Interview... KOFFI Kouakou Hyacinthe (Père de KOFFI Hervé, le gardien de but de l’ASEC Mimosas) :

« Hervé a fait le bon choix »

 

À Bobo-Dioulasso où il s’est établi depuis le début des années 1990, nous avons rencontré KOFFI Kouakou Hyacinthe, le père de KOFFI Kouakou Hervé, le gardien de but de l’ASEC Mimosas et des Étalons du Burkina Faso. KOFFI Kouakou Hyacinthe, ancien sociétaire du Stella Club, du Sacraboutou de Bondoukou, de l’ASFB de Bobo-Dioulasso, a accepté de nous parler de son fils, de la carrière de celui-ci et de la fierté que ce dernier lui procure.

 

– Que devenez-vous, KOFFI Kouakou Hyacinthe?

– Après ma carrière de footballeur, je me suis reconverti au métier d’entraîneur de football. J’ai dirigé des formations burkinabés de 1re et de 2e divisions. En ce moment, j’aide  un ami à faire monter son équipe en 1re division.

– Vous vous appelez KOFFI Kouakou comme votre fils Hervé. Pourquoi cette similitude dans les noms?

– Cette similitude est liée à nos jours de naissance. Nous nous prénommons tous les deux Kouakou parce que nous sommes nés un mercredi.

– Vous avez été un joueur de champ. Votre fils Hervé lui est gardien de but. Comment avez-vous trouvé ce choix au début?

– Au début, j’ai trouvé cela bizarre. J’avoue que cela ne m’avait pas emballé du tout quand on m’a annoncé qu’il serait gardien de but. Parce que les joueurs qui évoluent à ce poste ne sont pas souvent sollicités pour des carrières professionnelles en Europe ou ailleurs. Mais comme c’était son choix, je l’ai encouragé dans cette voie.

– Êtes-vous heureux aujourd’hui d’avoir respecté la volonté de KOFFI Hervé?

– Absolument ! Je pense que son formateur a vu juste en décelant très tôt en Hervé le potentiel d’un bon gardien de but. Je suis content aussi que le garçon, qui était attaquant comme moi au départ, ait accepté de devenir un dernier rempart et qu’il ait vraiment travaillé pour progresser dans ce rôle. Finalement, c’est son formateur et lui qui ont eu raison.

– Comment jugez-vous les prestations de votre fils à l’ASEC Mimosas et avec les Étalons du Burkina Faso durant la CAN 2017 qui se déroule au Gabon?

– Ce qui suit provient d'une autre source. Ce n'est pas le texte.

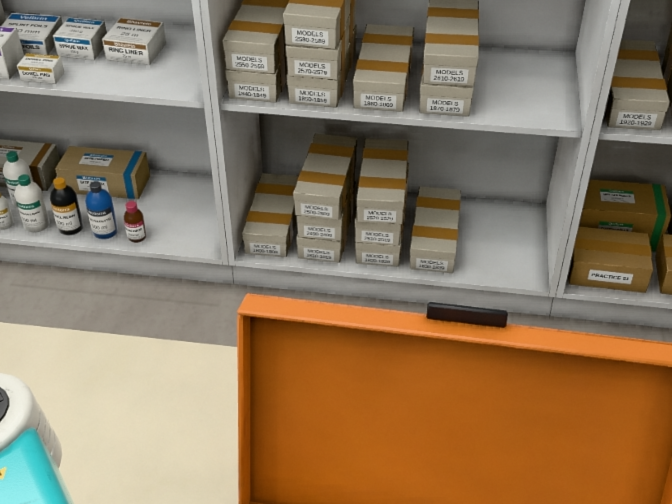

– Je regarde particulièrement tous les matches de l’ASEC Mimosas dans la Ligue 1 ivoirienne. Dans ce grand club qui possède des joueurs talentueux, la prestation d’ensemble du groupe est appréciable et Hervé a un bon comportement dans les buts de son équipe. En ce qui concerne les phases finales de la CAN 2017 qui ont lieu au Gabon, ses débuts ont été difficiles. Il est très jeune et c’est la première fois qu’il dispute ce tournoi. Mais il est en train de retrouver ses marques dans les buts des Étalons. Il progresse à chaque sortie et c’est bien pour lui.

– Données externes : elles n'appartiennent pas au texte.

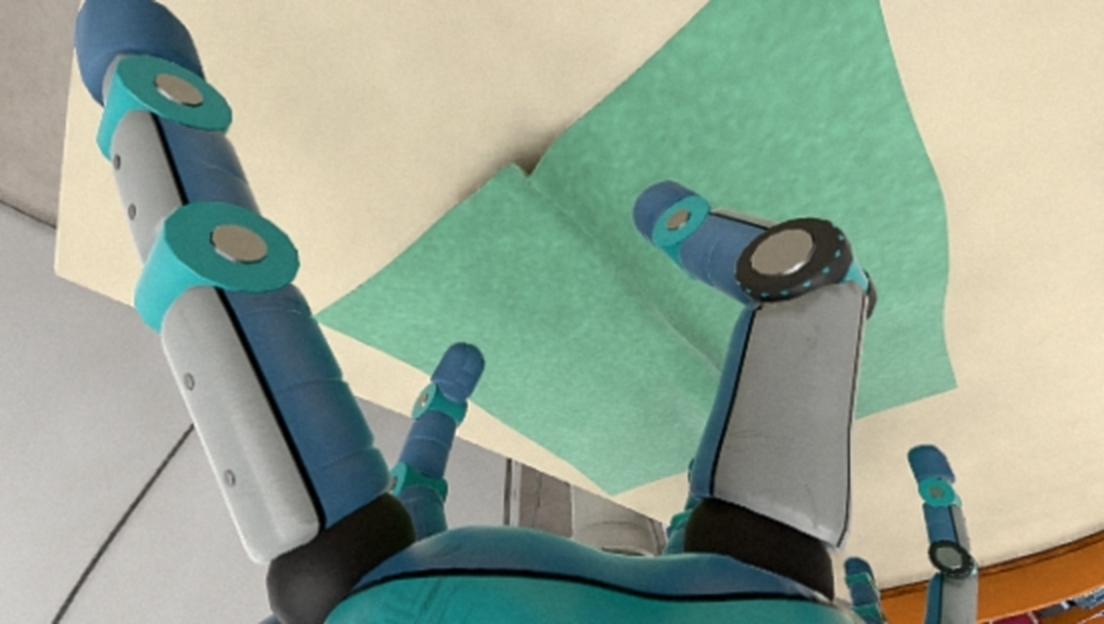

– Que représente pour vous le fait qu’il évolue à l’ASEC Mimosas?

– L’ASEC Mimosas est l’une des plus grandes institutions sportives du continent. Ce club est très populaire, il figure toujours dans le peloton de tête de la Ligue 1 ivoirienne et il participe chaque année aux compétitions interclubs de la CAF. Un tel club donne forcément une grande dimension à un joueur. C’est le destin d’Hervé qui a voulu qu’il évolue aujourd’hui à l’ASEC Mimosas. Je suis très content que sa route ait croisé celle de ce grand club. Des joueurs burkinabés tels que le regretté KOITA Mamadou dit le Sorcier, ZONGO Mamadou et KABORE Mohamed sont passés par là avant lui pour booster leur carrière. Je souhaite que l’ASEC Mimosas lui permette d’aller plus haut.

– Que faudra-t-il justement à Hervé pour aller de l’avant?

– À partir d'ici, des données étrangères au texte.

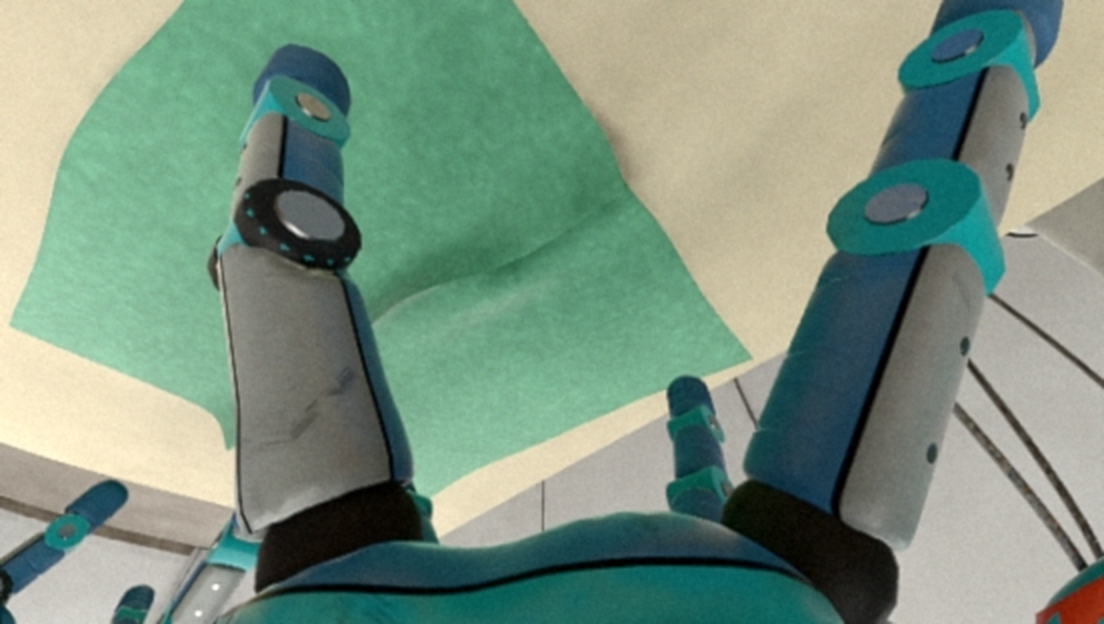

– Cela dépendra de beaucoup de choses. Il est en nette progression, mais il doit garder la tête sur les épaules et travailler dur pour avancer. Quant à moi, je vais prier pour que le sort lui épargne les blessures et qu’il évolue toujours dans un environnement favorable pour mener une vie saine et qu’il fasse surtout de bons choix.

 

Interview réalisée par KONE Ismaël, l’un de nos envoyés spéciaux à Ouagadougou.